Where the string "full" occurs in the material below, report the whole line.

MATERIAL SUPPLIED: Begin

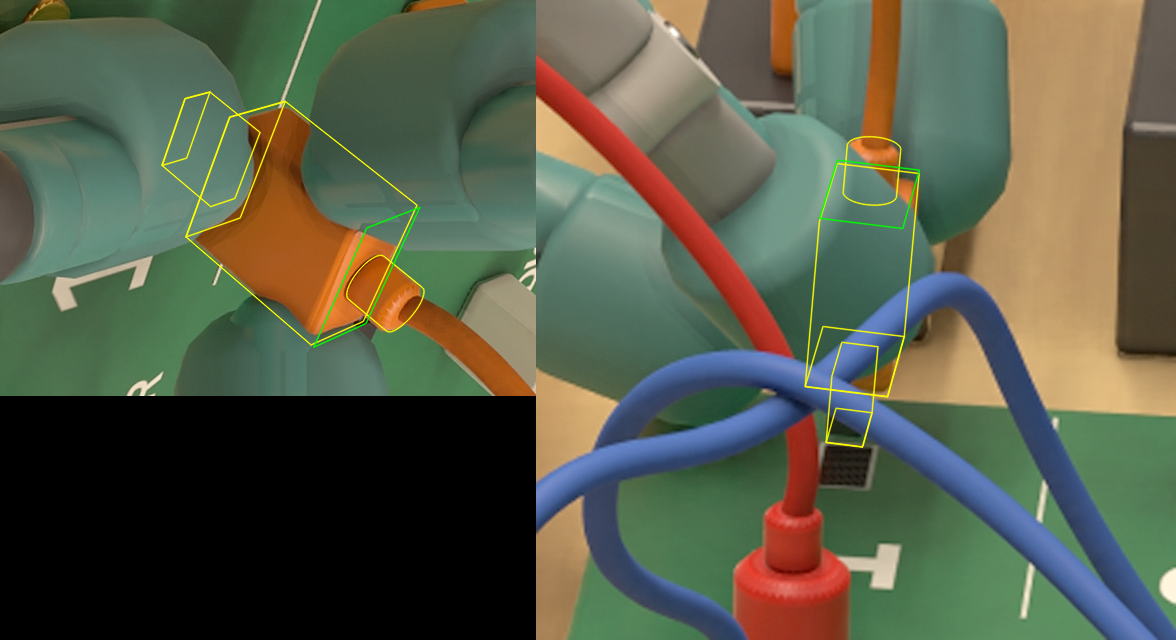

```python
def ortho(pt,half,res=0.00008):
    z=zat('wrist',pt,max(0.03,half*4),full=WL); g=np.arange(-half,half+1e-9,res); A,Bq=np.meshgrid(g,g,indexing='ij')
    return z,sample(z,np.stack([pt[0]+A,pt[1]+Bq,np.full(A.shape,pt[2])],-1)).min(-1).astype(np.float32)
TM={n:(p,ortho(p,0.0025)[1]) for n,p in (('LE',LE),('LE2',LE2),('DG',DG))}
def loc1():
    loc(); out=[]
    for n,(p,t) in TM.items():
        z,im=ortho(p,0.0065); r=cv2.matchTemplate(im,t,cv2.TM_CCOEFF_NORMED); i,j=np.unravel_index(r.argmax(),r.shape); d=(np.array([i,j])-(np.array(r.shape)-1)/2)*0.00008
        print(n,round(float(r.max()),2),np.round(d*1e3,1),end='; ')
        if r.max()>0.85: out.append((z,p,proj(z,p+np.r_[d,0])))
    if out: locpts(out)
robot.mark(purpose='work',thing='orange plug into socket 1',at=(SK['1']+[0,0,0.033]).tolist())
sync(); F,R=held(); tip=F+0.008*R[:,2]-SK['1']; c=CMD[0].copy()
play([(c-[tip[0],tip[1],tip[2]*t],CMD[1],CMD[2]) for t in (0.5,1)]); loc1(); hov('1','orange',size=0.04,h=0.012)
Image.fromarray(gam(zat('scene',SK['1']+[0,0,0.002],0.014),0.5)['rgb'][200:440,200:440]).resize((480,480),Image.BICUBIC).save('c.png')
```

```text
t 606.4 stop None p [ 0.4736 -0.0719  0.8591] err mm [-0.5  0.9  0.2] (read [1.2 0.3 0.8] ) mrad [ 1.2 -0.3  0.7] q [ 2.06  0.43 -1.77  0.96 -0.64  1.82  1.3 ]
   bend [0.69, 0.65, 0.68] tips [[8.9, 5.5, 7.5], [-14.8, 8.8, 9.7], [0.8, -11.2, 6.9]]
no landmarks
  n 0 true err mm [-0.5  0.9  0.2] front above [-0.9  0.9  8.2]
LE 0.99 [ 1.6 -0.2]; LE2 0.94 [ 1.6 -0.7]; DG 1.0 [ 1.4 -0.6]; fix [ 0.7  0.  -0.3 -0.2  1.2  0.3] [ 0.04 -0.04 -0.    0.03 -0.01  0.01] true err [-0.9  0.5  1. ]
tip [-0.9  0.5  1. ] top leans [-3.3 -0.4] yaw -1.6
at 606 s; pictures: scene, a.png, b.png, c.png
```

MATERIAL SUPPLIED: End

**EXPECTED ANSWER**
    z=zat('wrist',pt,max(0.03,half*4),full=WL); g=np.arange(-half,half+1e-9,res); A,Bq=np.meshgrid(g,g,indexing='ij')
    return z,sample(z,np.stack([pt[0]+A,pt[1]+Bq,np.full(A.shape,pt[2])],-1)).min(-1).astype(np.float32)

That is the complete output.